A detailed analysis and comparison of the results calculated using SP and DP revealed minimal discrepancies for both integral and local characteristics, as well as for one-dimensional spectra between AF32-dTKE and AF64-dTKE runs, respectively. It is also important that the AF32-dTKE calculation is stable by Lyapunov, and properties of its attractor in the phase space are the same as for AF64-dTKE. Of course, these are strictly preliminary, but quite important results for machine learning problems in aerodynamics [40]. In the future, it will be necessary to conduct studies for other Reynolds and Mach numbers, as well as other classes of the turbulent separated flows.

6. Conclusions

In this paper we continued testing the large eddy simulation implemented in two numerical platforms AF and OF for the flow over a circular cylinder at $\mathrm{Re}=\mathrm{130,000}$. The priority was given to studying the possibility of LES to reproduce a complex physical phenomena of the flow for a given Reynolds number using computational grids of medium size (10-25M cells), which is of interested for practical engineering applications. In general, satisfactory results were obtained, despite the existing some discrepancies between the present results and relevant data from the literature. The discrepancies can be explained both by the specifics of numerical simulations (various computational grids, convective schemes, subgrid scale models, algorithms and methods for solving the Navier-Stokes equations) and by the methods for collecting and acquisition of physical measurements (as noted earlier, the location of the laminar-turbulent transition, which is very sensitive to the turbulence intensity of the incoming flow, is critically important).

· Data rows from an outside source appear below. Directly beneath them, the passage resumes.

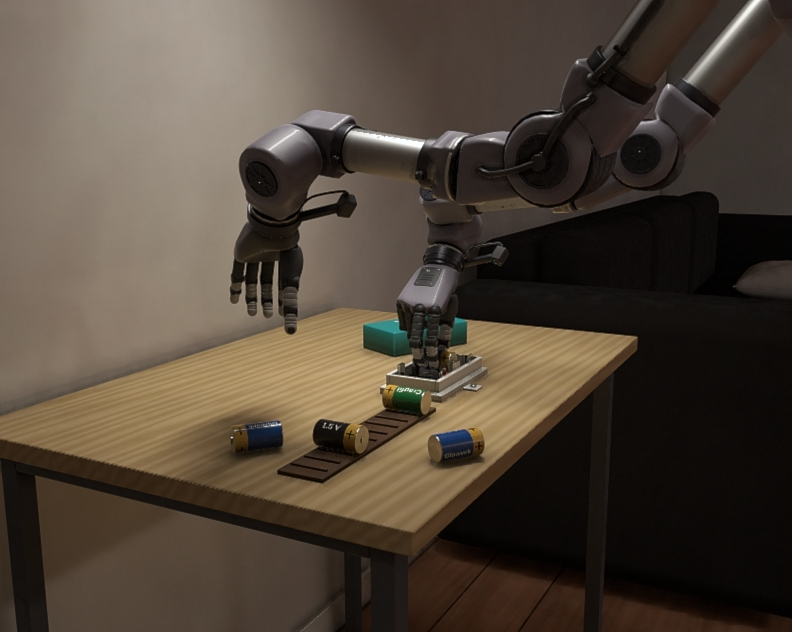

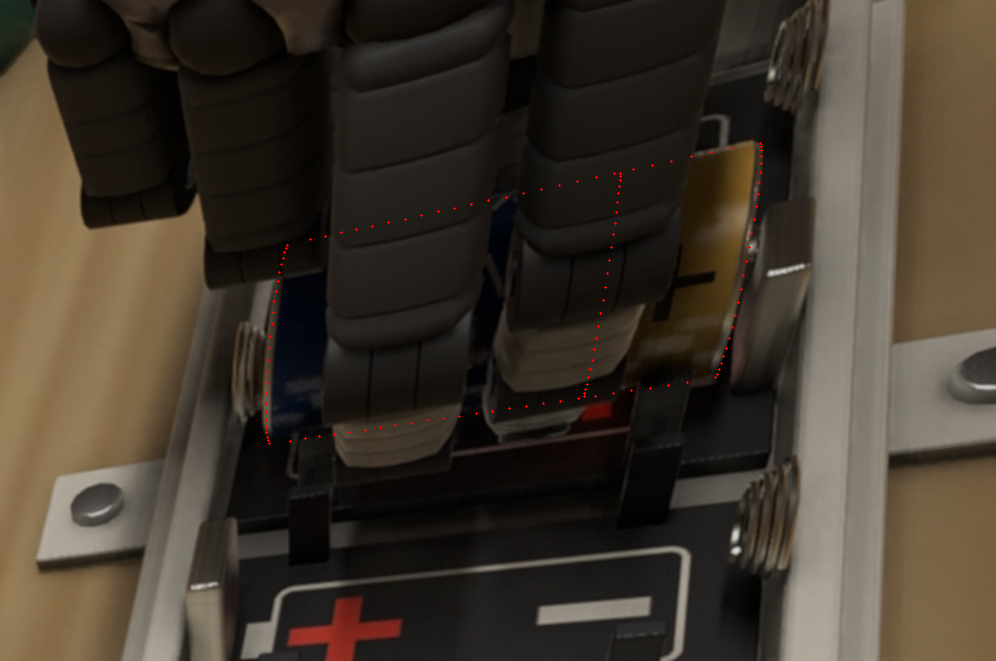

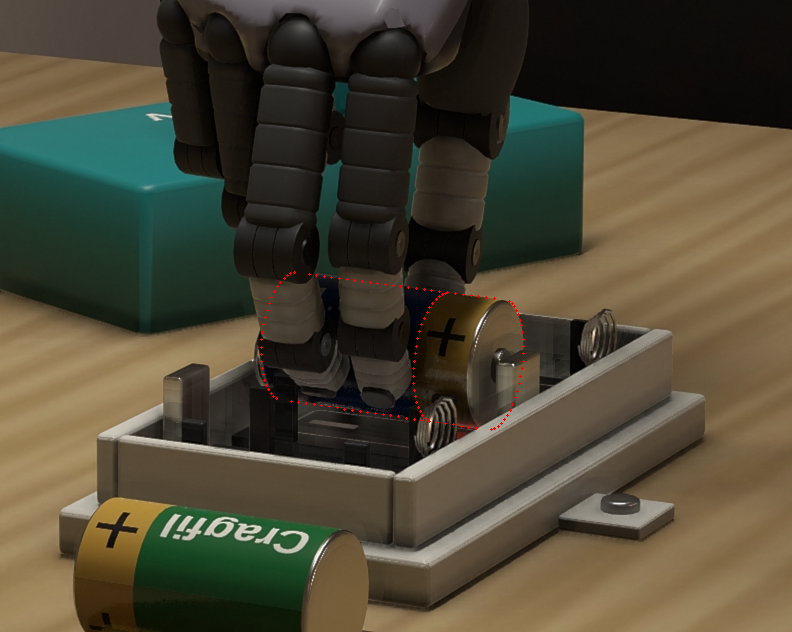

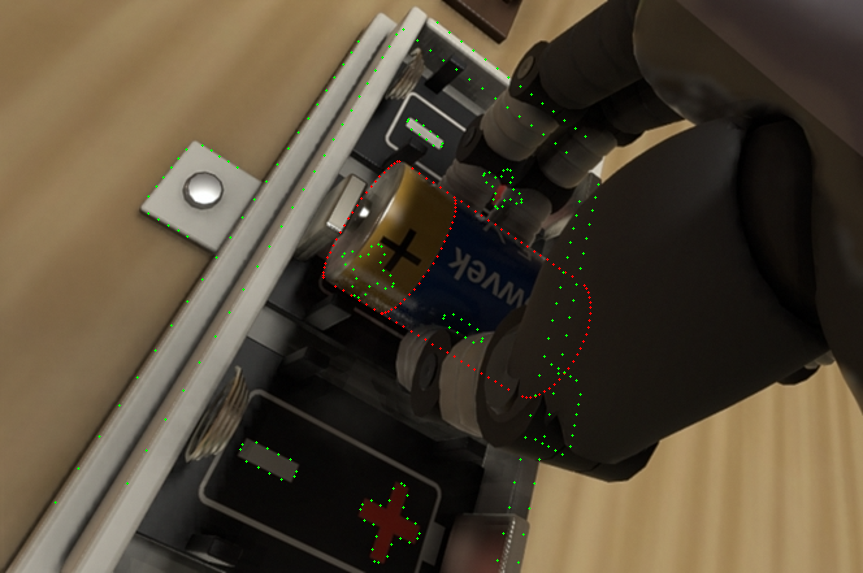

The second important aspect is validation of LES using single-precision arithmetic. In practice, the use of SP allows to reduce the RAM costs and obtain a small performance gain (in this paper $\approx 20\%$) for classical CPUs and, in theory, a significant performance gain for GPUs. The important practical conclusion for engineering applications, as well as for the development of machine learning algorithms, is that the differences between the two runs with SP and DP using AF are negligible for all integral, local and spectral characteristics of the flow. In addition, it is shown that the numerical methodology using SP arithmetic is stable by Lyapunov. The special run using the concept of mixed precision arithmetic implemented in OF showed satisfactory convergence with the results predicted by AF, which indicates a significant degree of consistency of these numerical platforms. It worth to notice, that an attempt to use OF with SP to predict this flow was failed. In this case it seems that the linear algebra solvers implemented in OF are more sensitive to round-off errors and the related high-frequency noise.

The next important step to continue this work is seen as further testing of the numerical methods for the critical and post-critical flows over a circular cylinder, as well as increasing the Mach number to study the compressibility effect.